Surgery for Male Infertility
When non-surgical and natural remedies fail to improve male fertility, surgical options are the key to fulfill the dream of having children. What is nice about surgical treatments for male infertility is that they can “cure” the problem and allow for conception at home and not in the laboratory.
The following types of surgery are procedures for treating some male fertility problems:
A varicocele is a cluster of varicose veins around the vas.
The increased blood circulation in these veins is thought to increase testicular temperature and may reduce sperm production.
In cases where the sperm count or sperm quality is very poor and the varicocele is very large, there may be benefit in removing or tying off the varicocele.
When there is a zero sperm count and the testicles are of normal size, the cause is either an obstruction to sperm outflow or a failure of the testicles to produce sperm.
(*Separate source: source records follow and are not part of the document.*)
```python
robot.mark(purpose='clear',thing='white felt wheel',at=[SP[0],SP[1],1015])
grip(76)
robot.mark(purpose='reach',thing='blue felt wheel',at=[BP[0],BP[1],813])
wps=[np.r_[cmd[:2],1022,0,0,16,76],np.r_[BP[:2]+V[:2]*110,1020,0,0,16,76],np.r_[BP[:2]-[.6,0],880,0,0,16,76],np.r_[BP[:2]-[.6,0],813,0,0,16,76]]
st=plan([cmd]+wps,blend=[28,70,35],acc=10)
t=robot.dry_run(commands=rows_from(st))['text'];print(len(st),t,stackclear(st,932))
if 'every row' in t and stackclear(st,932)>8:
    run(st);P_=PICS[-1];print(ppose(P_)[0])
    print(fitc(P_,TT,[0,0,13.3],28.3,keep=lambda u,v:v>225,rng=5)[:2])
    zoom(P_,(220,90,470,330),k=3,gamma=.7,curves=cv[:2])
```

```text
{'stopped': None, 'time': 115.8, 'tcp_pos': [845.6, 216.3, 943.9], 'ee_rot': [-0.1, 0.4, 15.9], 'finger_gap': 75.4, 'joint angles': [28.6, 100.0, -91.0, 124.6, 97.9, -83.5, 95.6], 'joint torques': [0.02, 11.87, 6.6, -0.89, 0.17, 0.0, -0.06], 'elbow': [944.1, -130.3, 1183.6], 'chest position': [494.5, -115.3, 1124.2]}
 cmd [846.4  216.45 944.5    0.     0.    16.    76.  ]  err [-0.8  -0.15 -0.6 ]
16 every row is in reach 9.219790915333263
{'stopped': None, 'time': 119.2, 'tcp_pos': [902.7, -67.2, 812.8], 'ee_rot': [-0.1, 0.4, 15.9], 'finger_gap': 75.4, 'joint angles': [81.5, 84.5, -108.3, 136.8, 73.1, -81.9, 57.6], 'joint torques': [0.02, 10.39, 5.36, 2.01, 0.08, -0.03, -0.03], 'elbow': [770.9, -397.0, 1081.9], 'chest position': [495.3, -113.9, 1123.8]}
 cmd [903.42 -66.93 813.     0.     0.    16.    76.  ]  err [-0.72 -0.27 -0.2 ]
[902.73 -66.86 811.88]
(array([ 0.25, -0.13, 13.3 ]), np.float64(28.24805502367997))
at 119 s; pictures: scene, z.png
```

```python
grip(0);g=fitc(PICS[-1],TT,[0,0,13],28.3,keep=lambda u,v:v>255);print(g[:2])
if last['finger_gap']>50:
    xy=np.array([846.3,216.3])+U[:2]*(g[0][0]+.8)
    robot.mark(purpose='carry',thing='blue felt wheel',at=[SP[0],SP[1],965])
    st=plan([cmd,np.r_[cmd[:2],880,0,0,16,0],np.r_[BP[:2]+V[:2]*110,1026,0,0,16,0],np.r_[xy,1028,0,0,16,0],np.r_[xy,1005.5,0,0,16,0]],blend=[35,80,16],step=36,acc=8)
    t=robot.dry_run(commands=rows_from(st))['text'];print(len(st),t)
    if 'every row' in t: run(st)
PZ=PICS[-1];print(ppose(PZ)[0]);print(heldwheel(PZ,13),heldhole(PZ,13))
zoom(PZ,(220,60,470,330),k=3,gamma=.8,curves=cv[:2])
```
A testicular biopsy, performed under a light general anaesthetic, can find out the reason for the low sperm count. A small portion of tissue is removed from both testicles and sent for histological laboratory examination.
If this reveals sperm in normal numbers, the sperm ‘factory’ is working normally and the zero sperm count is due to an obstruction.
Pre-operation If there has been an interval of more than seven years since your vasectomy operation, your surgeon may suggest you are screened for anti-sperm antibodies before proceeding with surgery.
If you have high antibody levels, it may be difficult for your sperm to fertilise an egg, even after surgery.
The operation Usually, the operation is carried out under general anaesthetic, although occasionally, a local anaesthetic or epidural / spinal may be used instead.
The operation can take up to one - three hours and may be performed using open or micro surgery.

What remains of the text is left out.